Pier Paolo Pasolini
COMIZI D’AMORE
a cura di Graziella Chiarcossi e Maria D’Agostini
fotografie di Mario Dondero e Angelo Novi
pp. 200, € 19.90
Contrasto, Roma 2015
Nel 1963, mentre viaggiava per l’Italia alla ricerca dei luoghi per il suo grande film Il Vangelo secondo Matteo, Pasolini propose alla casa di produzione Arco una pellicola sul tema gli italiani e il sesso. Alla fine del boom economico e agli inizi della cosiddetta liberazione sessuale il tema era nell’aria. Il progetto divenne il film inchiestaComizi d’amore, girato tra marzo e novembre e proiettato al Festival di Locarno il 26 luglio 1964. Uscirà nelle sale l’anno seguente, vietato ai minori di diciotto anni.
Si tratta di una serie d’interviste, o meglio di brevi conversazioni collettive, raggruppate per argomenti e condotte in luoghi pubblici (spiagge, città, campagne, treni), che coinvolgono tutti gli strati sociali e tutte le età, dai bambini agli anziani. I temi, allora e sempre scabrosi, sono tutti legati al sesso: come nascono i bambini, la soddisfazione nella vita sessuale e matrimoniale, le differenze di comportamento e di regole tra i sessi, la gelosia, l’infedeltà, la prostituzione, le case di tolleranza, l’omosessualità, le perversioni, il concetto dell’onore e le sue conseguenze.
La gente è abbordata con semplicità e sincerità, alla Pasolini. L’intervistatore è sempre il regista, ma il protagonista è il pubblico. Non mancano però alcune personalità di rilievo, innanzitutto Alberto Moravia e Cesare Musatti, che appaiono nei titoli di testa come sorta di consulenti. Compaiono anche, come testimoni più che come esperti,Giuseppe Ungaretti, Oriana Fallaci, Adele Cambria, Camilla Cederna e pochi altri.

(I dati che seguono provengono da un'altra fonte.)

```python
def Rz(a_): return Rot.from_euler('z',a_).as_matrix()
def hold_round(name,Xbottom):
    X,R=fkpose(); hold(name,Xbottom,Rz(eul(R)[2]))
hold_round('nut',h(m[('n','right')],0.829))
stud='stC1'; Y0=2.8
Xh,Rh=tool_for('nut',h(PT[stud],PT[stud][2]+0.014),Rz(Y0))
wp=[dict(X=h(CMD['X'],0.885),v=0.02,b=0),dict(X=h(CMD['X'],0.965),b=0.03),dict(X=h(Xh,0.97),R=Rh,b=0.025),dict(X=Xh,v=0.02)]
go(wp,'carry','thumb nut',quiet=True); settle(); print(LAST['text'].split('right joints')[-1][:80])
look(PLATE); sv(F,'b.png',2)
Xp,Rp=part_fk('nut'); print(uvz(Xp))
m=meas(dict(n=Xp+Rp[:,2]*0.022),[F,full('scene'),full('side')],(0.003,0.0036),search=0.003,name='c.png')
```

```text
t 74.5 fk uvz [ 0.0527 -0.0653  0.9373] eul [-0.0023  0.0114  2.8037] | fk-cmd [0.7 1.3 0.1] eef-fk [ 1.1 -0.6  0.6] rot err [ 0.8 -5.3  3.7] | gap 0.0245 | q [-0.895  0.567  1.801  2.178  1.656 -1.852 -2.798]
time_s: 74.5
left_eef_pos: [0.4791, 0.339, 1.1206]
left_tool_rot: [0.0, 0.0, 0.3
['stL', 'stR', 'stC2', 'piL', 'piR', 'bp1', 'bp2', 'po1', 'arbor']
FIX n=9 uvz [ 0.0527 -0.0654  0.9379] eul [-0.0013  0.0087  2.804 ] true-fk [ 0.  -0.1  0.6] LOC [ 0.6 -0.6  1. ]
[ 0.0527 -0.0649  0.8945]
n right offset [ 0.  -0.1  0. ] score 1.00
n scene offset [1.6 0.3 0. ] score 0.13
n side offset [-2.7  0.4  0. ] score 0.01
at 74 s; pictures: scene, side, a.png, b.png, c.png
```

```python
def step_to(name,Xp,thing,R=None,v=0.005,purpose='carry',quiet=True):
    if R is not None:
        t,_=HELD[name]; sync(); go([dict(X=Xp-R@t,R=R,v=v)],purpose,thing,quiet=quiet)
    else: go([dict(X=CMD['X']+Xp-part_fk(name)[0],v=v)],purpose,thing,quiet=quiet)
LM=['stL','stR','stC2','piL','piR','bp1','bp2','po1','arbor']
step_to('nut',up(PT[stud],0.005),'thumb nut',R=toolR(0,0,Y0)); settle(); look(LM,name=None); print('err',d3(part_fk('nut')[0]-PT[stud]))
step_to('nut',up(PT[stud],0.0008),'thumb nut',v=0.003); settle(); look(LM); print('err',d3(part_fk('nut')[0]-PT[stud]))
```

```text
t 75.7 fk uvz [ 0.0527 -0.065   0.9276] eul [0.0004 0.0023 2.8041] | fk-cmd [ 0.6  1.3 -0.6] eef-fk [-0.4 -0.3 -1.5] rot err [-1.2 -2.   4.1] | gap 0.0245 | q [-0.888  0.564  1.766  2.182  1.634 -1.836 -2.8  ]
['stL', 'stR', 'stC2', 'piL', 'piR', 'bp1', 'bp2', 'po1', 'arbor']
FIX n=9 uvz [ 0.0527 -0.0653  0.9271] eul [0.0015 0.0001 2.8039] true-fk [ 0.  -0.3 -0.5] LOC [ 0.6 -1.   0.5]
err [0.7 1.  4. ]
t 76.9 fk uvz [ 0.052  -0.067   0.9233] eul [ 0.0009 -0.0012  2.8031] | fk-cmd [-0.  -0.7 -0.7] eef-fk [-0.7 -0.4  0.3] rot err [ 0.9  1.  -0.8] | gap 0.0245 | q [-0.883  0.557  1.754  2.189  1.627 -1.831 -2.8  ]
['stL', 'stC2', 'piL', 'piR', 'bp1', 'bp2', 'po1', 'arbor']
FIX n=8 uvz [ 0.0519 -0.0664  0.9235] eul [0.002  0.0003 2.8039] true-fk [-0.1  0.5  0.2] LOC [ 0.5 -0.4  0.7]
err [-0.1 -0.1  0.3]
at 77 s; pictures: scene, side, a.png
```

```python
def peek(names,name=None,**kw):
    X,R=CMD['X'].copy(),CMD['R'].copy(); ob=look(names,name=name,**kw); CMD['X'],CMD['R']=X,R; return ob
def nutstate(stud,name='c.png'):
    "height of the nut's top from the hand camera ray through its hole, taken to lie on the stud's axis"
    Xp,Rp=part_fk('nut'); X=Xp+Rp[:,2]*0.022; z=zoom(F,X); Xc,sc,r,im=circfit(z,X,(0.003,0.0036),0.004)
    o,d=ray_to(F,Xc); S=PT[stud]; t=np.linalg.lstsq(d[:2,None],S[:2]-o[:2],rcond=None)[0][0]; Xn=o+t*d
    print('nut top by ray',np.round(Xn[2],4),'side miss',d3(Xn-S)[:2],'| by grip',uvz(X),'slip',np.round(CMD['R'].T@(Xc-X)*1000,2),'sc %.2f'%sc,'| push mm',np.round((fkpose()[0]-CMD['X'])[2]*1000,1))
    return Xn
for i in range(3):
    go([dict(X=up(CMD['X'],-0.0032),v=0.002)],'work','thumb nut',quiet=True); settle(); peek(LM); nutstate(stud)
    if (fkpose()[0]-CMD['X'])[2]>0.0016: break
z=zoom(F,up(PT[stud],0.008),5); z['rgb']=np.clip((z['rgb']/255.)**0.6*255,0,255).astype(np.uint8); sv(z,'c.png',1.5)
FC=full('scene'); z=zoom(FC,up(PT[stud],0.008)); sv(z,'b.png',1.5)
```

Tutti sono imbarazzati quando parlano di sesso
In tutto il film solo la breve scena finale è recitata: il matrimonio tra due giovani in un quartiere di Roma. La sposa, Graziella Chiarcossi, è ora la curatrice, con Maria D’Agostini, di un bel volume, edito da Contrasto, che offre il testo completo del film, i materiali preparatori, un saggio di Vincenzo Cerami, un articolo di Dario Argento e uno di Michel Foucault, e un gran numero di fotografie in bianco e nero che ritraggono per lo più Pasolini insieme al suo pubblico e ai suoi interlocutori. Questi scatti di due grandi fotografi, Mario Dondero (in piccola parte) e Angelo Novi (i quali provengono dal suo archivio privato, donato alla Cineteca di Bologna nel 2003 e amorevolmente riordinato), sono parte integrante della narrazione e concorrono a far rivivere un’Italia che sembra, ma sembra soltanto, assai lontana.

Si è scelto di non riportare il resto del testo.